O próximo grande jogo da Capcom explora os horrores da IA

Mesmo depois de jogar recentemente cerca de duas horas de pragmata no escritório da Capcom em São Francisco na semana passada, acho que o jogo é um pouco difícil de explicar. É um jogo de ação em terceira pessoa de ficção científica, mas você joga como dois personagens. Você explora uma misteriosa estação de pesquisa lunar como um grande homem chamado Hugh, que usa um traje espacial volumoso e atira em robôs agressivos. Para causar qualquer dano significativo a esses robôs, você precisa hackeá-los como um andróide (tecnicamente, um “Pragmata”) que Hugh chama de Diana, que fica de costas e assume a forma de uma criança humana loira. Hackear os robôs envolve destacar peças em uma grade na ordem certa, como Diana em um minijogo que me lembra Sonho de cachimbo. E enquanto você está hackeando, os robôs avançam sobre você, às vezes em grupos opressivos e sufocantes.

Muitos dos inimigos, apesar de serem robôs em vez dos clássicos Residente Mal zumbis, têm uma presença arrepiante. Os mais comuns que enfrentei eram robôs altos e semelhantes a humanos, chamados Walkers, e eles às vezes cambaleavam para frente ou ocasionalmente se curvavam em formas grotescas depois que eu os hackeava. Uma vez, eu realmente pulei quando um Walker se camuflou entre uma fila de manequins. Outro inimigo diferente era puro combustível de pesadelo: ele tinha uma enorme cabeça humana e corria em minha direção como uma criança gigante, mas às vezes puxava a frente da cabeça para trás para revelar uma serra laser vermelha e depois corria para mim de quatro.

Eles me deixaram desconfortável – o que foi intencional. A ideia em torno de seu design, pragmata o diretor Yonghee Cho conta A beiraé que talvez esses robôs tenham sido projetados pela IA, não por humanos. “Então, como a IA que você vê na vida real, onde você se pergunta: ‘Por que a IA a criou assim?’ você também está se perguntando pelos inimigos em pragmata‘Por que a IA criou isso assim?’” ele explica.

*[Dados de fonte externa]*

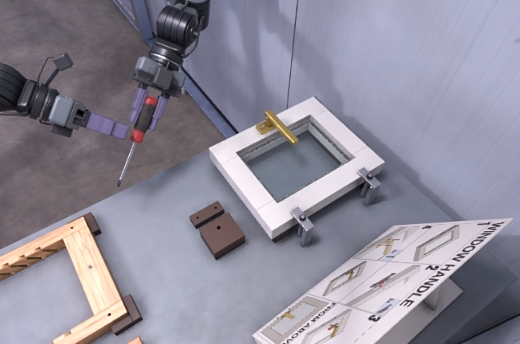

Essa sensação de estranheza induzida pela IA não aparece apenas nos inimigos. O nível que explorei em minha demonstração era uma estranha recriação de uma cidade como Nova York: a área principal do nível tinha placas brilhantes, telas e luzes como a Times Square. Mas, ao mesmo tempo, também não é uma versão precisa. Na história do jogo, uma IA supostamente criou o espaço, e o pragmata A equipe analisou os primeiros vídeos generativos de IA, onde as coisas não combinavam, como referência. “Tudo isso é feito por humanos para parecer que uma IA imprimiu algo errado em 3D”, diz o produtor Naoto Oyama. “Mas são todos erros cometidos pelo homem para fazer com que pareça IA.” (Nenhuma IA generativa foi usada na criação de pragmatade acordo com Cho e Oyama.)

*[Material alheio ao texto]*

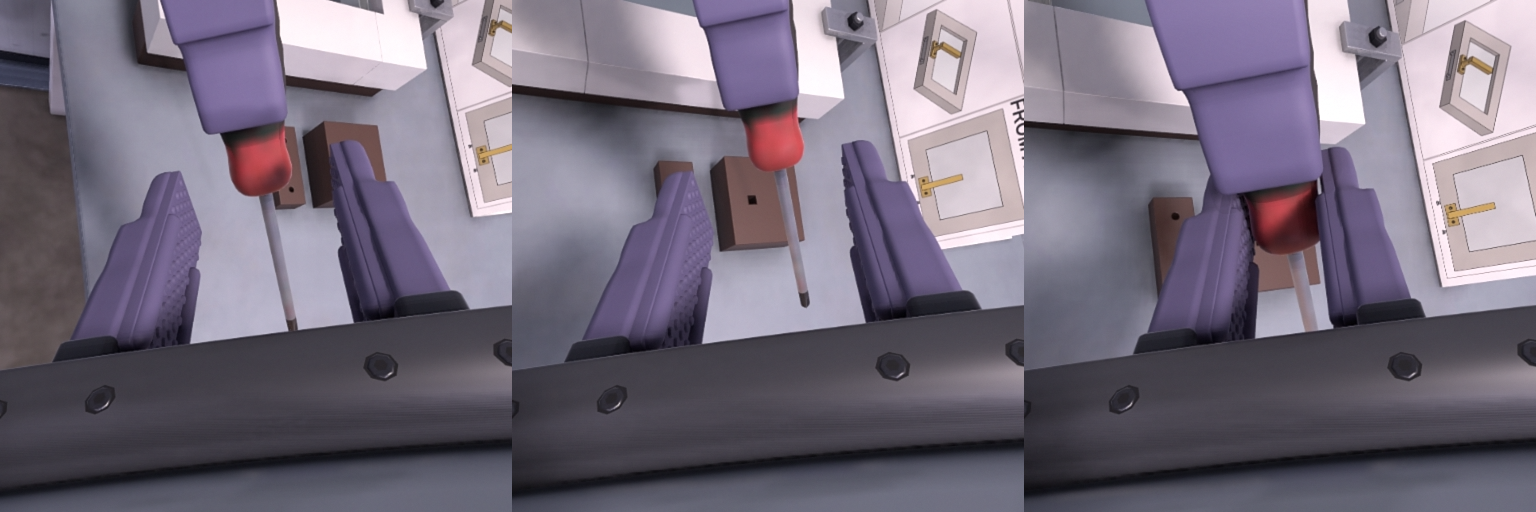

O pragmata A equipe de desenvolvimento também tem muita experiência trabalhando em Residente Mal e outras séries da Capcom como Diabo pode chorare eles aproveitaram essa experiência ao criar o jogo, diz Cho. (o próprio Cho trabalhou Residente Mal 7 e o remake de Residente Mal 3.) Eu realmente senti esse legado, principalmente tocando o pragmata demonstração apenas algumas semanas após a conclusão Réquiem de Resident Evil. Às vezes, ao mirar tiros na cabeça dos Walkers com pragmataNa versão de pistola, senti que Hugh era uma versão espacial de Leon Kennedy.

Embora pragmata é diretamente um jogo de ação, parece que traz elementos do Residente Mal estrutura de terror de sobrevivência para uma nova franquia, mais ou menos como a Capcom fez com Crise do Dino na era PS1. É um jogo estranho, mas também familiar de uma forma que faz pragmata sinta-se distintamente Capcom.